Le Discobolos dont s’inspire l’œuvre de Delvoye est l’une des icônes de l’art de la Grèce antique. On la doit à Myron, sculpteur athénien du Ve siècle avant J.-C, réputé pour ses représentations d’athlètes. C’est dire à quel point l’artiste a recherché, si ce n’est le consensus, du moins un symbole classique et rassembleur. Delvoye s’est approprié cet emblème de l’olympisme et l’a réinterprété pour nous en proposer la vision d’un artiste de son temps, sa vision. Chez Delvoye, l’athlète lanceur de disque, en pleine action jusqu’à s’enrouler sur lui-même dans une sorte d’anamorphose qui inspire le mouvement et l’élévation. Issu de la série des « Twisted bronze », littéralement les bronzes tordus, notre sculpture s’approprie un symbole fort mais infiniment moins sujet à polémique au regard des christs tordus sur eux-mêmes que l’artiste a récemment fait voisiner aux côtés de deux petites études pour Discobolos en début d’année au Musée d’Art Moderne et d’Art Contemporain, le MAMAC de Nice, lors de l’exposition consacrée aux « dessins et maquettes » de l’artiste belge.

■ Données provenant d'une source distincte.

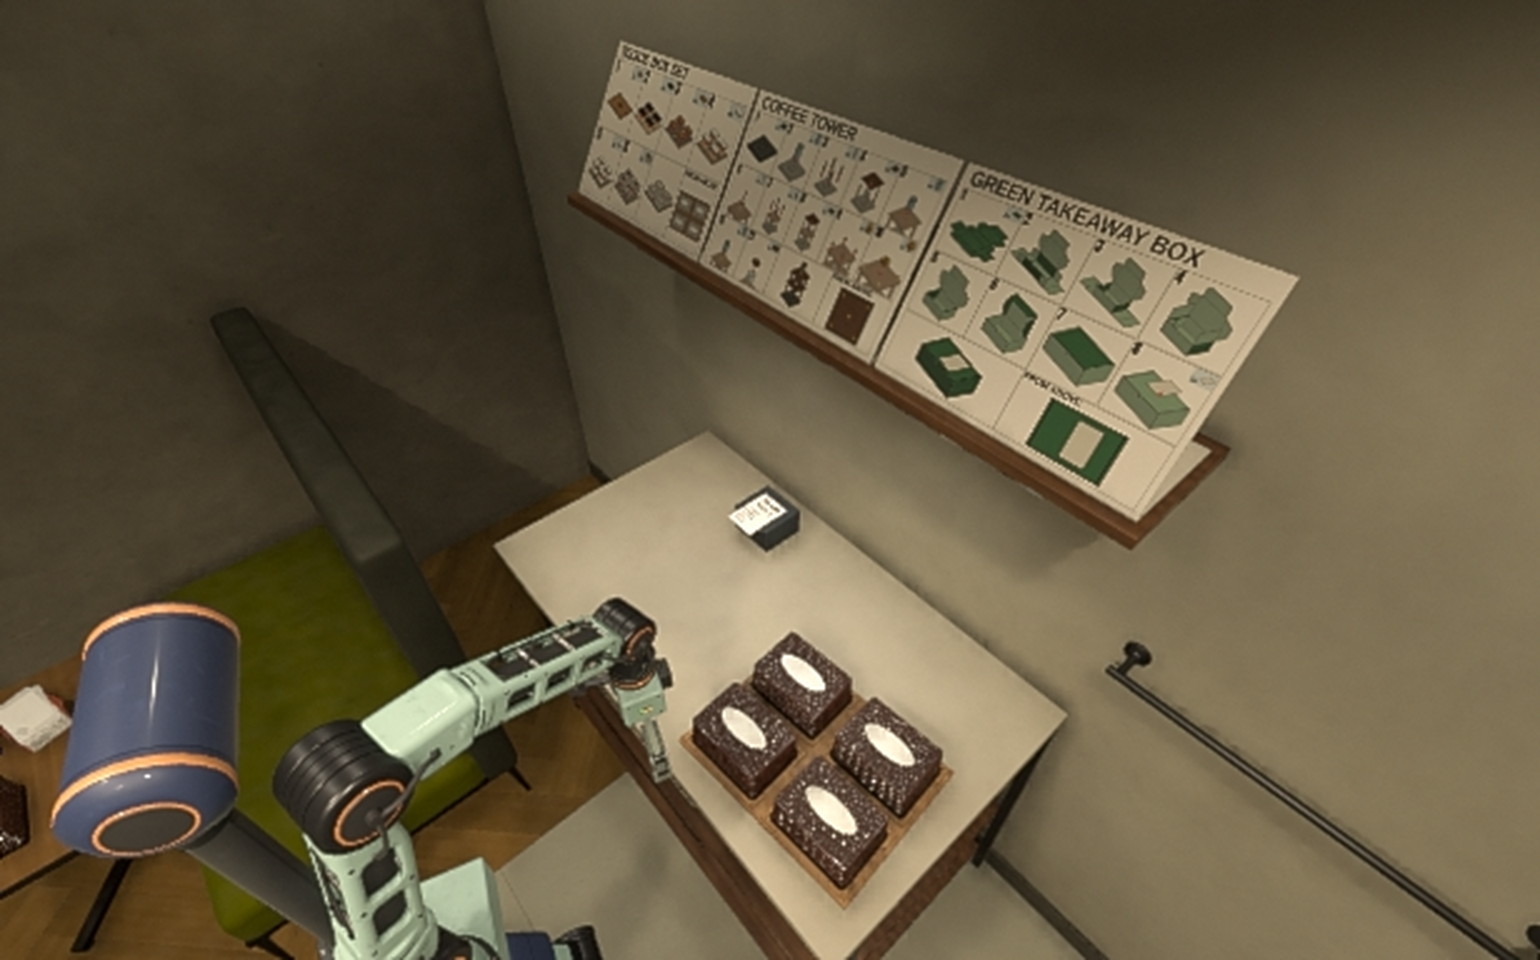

Il s’agissait d’évoquer, grâce au thème fédérateur du sport, la cohésion entre différentes communautés et mettre en valeur cet espace convivial au cœur d’un quartier multiculturel tout en symbolisant dialogue et partage.

Ce projet, assez inédit dans son cheminement, montre à quel point la ville de Roubaix et ses habitants sont capables du meilleur. Le Discobolos de Delvoye sera un symbole de plus de l’engagement et de l’ambition culturelle de Roubaix en même qu’une nouvelle icône pour la ville. Elle participe de fait au renouveau de son image, initié par le Musée La Piscine. A Roubaix, l’art semble faire des émules et il faut espérer que d’autres initiatives de ce genre verront le jour.